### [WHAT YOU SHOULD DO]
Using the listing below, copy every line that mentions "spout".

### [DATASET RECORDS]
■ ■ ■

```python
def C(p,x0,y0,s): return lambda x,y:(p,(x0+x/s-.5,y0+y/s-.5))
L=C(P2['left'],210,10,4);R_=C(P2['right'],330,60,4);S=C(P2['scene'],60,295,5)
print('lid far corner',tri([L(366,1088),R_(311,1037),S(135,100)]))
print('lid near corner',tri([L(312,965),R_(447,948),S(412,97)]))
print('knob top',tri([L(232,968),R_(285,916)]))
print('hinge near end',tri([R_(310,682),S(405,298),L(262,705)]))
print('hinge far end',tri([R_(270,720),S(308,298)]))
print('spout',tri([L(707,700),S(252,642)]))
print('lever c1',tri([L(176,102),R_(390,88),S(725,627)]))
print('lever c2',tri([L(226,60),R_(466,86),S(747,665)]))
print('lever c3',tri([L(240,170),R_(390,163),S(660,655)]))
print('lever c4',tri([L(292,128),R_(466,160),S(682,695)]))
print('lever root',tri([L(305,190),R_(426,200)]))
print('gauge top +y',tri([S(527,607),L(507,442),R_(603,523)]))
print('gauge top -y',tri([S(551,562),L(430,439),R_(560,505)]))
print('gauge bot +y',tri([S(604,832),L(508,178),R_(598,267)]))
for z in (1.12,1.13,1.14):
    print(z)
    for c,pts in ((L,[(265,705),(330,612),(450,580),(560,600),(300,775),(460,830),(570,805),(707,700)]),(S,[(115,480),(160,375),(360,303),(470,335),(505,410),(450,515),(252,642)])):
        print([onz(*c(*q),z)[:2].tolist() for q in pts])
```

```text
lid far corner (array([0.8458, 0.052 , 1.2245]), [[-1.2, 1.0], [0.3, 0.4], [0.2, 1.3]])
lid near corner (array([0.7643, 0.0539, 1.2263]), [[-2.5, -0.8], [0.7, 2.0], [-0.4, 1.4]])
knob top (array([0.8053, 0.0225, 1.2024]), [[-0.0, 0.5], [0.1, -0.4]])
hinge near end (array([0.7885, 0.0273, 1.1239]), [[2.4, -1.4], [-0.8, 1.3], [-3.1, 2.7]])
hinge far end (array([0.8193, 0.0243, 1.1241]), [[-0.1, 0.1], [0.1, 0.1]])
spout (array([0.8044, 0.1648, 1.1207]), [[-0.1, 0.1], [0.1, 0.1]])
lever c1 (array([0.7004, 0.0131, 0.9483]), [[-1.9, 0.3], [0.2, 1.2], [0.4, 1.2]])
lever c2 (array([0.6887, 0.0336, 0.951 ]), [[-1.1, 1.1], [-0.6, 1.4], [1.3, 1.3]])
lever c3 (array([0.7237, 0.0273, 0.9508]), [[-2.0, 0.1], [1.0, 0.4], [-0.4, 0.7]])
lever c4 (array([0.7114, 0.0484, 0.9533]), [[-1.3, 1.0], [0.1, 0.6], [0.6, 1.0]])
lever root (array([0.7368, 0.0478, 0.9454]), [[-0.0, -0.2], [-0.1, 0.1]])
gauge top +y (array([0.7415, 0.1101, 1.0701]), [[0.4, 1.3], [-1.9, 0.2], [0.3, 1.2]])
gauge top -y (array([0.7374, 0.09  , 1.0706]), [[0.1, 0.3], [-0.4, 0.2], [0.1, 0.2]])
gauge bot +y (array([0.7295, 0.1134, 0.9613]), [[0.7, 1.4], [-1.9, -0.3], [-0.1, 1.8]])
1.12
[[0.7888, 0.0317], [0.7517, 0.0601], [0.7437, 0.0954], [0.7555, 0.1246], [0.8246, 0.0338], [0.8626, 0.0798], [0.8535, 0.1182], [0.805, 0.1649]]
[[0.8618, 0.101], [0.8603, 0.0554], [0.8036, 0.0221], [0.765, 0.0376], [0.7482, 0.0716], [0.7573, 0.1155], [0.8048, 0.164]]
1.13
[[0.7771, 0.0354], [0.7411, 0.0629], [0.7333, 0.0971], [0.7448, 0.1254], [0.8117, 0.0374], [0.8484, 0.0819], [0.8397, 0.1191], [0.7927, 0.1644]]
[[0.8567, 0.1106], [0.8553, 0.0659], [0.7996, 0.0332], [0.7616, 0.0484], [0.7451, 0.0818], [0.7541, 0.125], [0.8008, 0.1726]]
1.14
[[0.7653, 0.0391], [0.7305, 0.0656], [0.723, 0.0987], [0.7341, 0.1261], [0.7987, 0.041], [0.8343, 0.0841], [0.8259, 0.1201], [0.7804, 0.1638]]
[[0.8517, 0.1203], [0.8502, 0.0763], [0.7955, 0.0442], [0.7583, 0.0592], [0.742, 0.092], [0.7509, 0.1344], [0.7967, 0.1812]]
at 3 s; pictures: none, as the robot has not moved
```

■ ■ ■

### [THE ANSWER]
print('spout',tri([L(707,700),S(252,642)]))
spout (array([0.8044, 0.1648, 1.1207]), [[-0.1, 0.1], [0.1, 0.1]])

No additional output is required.